In the pitched battle between the meat industry and insurgent vegan manufacturers, few would deny the momentum is on the side of the latter, certainly in the UK.
The latest coup for the British vegan sector came in the form of a House of Lords committee report, which, in response to impending EU regulation on the topic, found no evidence consumers were being misled by meat-free products. “Witnesses were unanimous in the view that current naming conventions around vegetarian burgers and sausages in particular are clear and easy to understand,” said the Committee.

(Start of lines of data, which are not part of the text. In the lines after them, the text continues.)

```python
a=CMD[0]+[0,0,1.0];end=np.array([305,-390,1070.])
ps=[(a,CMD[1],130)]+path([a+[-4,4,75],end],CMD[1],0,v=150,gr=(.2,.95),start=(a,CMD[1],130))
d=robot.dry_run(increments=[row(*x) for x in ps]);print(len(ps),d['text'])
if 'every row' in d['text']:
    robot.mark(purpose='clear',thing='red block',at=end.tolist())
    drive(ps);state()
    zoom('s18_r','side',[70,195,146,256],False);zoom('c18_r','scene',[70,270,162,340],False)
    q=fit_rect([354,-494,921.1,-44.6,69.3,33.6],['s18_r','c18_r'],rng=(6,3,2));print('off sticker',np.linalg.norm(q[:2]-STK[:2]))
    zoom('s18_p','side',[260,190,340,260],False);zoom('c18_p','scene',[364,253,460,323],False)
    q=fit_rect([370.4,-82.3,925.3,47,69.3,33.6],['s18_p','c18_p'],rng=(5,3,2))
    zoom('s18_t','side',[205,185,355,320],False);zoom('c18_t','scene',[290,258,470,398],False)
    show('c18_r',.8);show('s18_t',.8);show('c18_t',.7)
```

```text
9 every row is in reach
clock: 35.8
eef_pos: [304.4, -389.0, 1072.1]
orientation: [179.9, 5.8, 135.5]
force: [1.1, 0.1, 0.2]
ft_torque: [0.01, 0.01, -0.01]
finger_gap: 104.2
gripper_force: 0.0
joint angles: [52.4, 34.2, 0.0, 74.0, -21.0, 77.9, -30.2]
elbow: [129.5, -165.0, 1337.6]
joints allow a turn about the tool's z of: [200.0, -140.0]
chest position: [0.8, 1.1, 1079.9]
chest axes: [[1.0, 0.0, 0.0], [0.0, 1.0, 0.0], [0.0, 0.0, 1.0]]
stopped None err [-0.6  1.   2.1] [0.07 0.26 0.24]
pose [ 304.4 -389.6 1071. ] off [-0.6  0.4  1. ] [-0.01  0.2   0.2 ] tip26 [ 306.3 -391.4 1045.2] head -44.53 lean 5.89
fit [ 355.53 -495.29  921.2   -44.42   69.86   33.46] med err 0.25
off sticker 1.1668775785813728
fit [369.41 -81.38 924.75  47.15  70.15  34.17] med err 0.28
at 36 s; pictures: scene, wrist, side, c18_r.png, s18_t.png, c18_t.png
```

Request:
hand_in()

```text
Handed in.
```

The British Meat Producers Association had argued in written evidence that some meat alternatives were “subtly fooling” consumers. Plant-based producers had been worried; that legislators in the UK appear to be siding with them will come as a blow to carnivorous corporations.
Changing times, changing diets
According to GlobalData’s Q3 2018 survey, 76% of consumers stated that environmental and ethical factors influence their food choice. And a Q4 2017 survey found 34% of consumers would consider eating vegan meat for health reasons. Taken together, it’s predicted these developments could make flexitarianism the dominant dietary choice sooner rather than later.
By some measures, meat’s stagnation is already setting in. MarketLine data suggests the global meat and livestock market reported a downturn of 3.5% between 2013 and 2017. And while around 1% of the US population reported they were vegan at the start of the same period, the figure had increased to 6% by the end.
Whether the meat market’s decline and veganism’s growth are linked or merely correlated, it doesn’t bode well for operators in the sector. From village butchers to small-scale importers, uncertainty reins amid Brexit volatility. Add in longer-term dietary shifts and there’s little room for optimism.
Science to the rescue
If the House of Lords findings are repeated in Europe, wresting control of historically meat-laden language could prove a dead-end in the quest to rein in the vegans. But there are other avenues to explore.
Innovation is drastically reducing the trade-off between meat consumption and environmental conscientiousness. Angel investors have cottoned onto the possibilities. Wealthy investors such as Bill Gates and Richard Branson are pumping resources into start-ups specialising in lab-grown meat.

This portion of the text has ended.